For new Morgan Hill neighborhoods, outlying ranches, or businesses where fiber-optic cable lines haven’t yet reached, getting adequate high-speed internet may not only be frustrating, but it can hinder economic progress. To help bring internet services from these areas into the fast lane, Bullet Wireless is one company that offers services that help to increase internet speed and quality.
It’s all in a name for Bullet Wireless—no need to lay lines. In underserved new neighborhoods such as Paradise Valley, Bullet installs Micro-Pop Solar relay towers, which can provide high-speed internet to areas that Charter or Frontier won’t reach. The relatively small size of Bullet’s Micro-Pop local towers also requires far less permitting, according to Bullet Wireless Chief Executive Officer Trevor Bacolini.
“This allows us to build a local network quickly while a standard substation may take up to six months,” Bacolini said.

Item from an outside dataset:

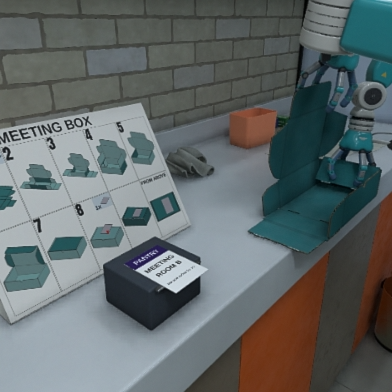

Bullet has continued to expand its tower range to reach more and more customers in remote areas. For a variety of needs, Bullet uses Micro-Pops, which stand between seven and eight feet, a standard 15 to 20 foot tower for larger jobs, and 40-foot towers for urban applications.
For Charter and Frontier, it’s a matter of profitability when either company decides to lay more cable. Running new cable lines can cost up to $1 million per mile, and if either company cannot make a profit from the potential new customers, they won’t lay the new lines.
“Bullet Wireless is looking forward to expanding into the underserved communities of Hollister and Aromas in the near future,” Bacolini said. “We have a lot of businesses in these communities and we look forward to improving their quality of life with speed they can count on.”
Aside from Bullet’s work in Paradise Valley in west Morgan Hill, they are working to connect customers along Watsonville Road and DeWitt Avenue, to several ranches on the north end of Morgan Hill, along with an extension of services to Gilroy. Bullet hopes to connect between 11,000 to 12,000 customers with high-speed internet.
The speed for some customers has skyrocketed, going from .5 megabytes to 30 megabytes. That’s like going from a horse and buggy to the Starship Enterprise.
“At Morgan Hill Cellars they were always having trouble with their internet,” Bacolini said. “Since they’ve been with us, they can’t believe the kind of service they’ve been getting.”
Today’s modern large-scale ranching operations are not your old-fashioned “Farmer John” kind of outfits anymore. Increasingly, they require extensive high-speed internet.
“If you have a 3,000-square-foot ranch, you might have more than 50 water distribution sites, remote cameras and a lot of machinery that require internet, and you won’t be able to run that unless you have between 75 megabytes to 100 megabytes,” Bacolini said. “We have several that exceed 100 terabytes, and if you are on a satellite connection, the overages can cost up to $50,000 in fees. We don’t believe in slowing people down; you can run unlimited wherever you are.”
Bullet’s Micro-Pop solar towers are direct competitors to large satellite high-speed internet providers such as HughesNet, which is good news for online gamers. While HughesNet internet depends on connections with satellites, Bullet’s towers are nearby. The difference of a millisecond can make online gaming not only frustrating but almost impossible.
For residential customers, a package that would allow two people to stream YouTube videos will cost about $100 a month. The next package up, which would bump a home’s internet access to the national average, costs $150.
For businesses, which require more upload and download speed, 100-megabyte service will cost between $1,300 to $1,500 a month. Lower, burst speed, packages for businesses cost between $500 and $600 a month.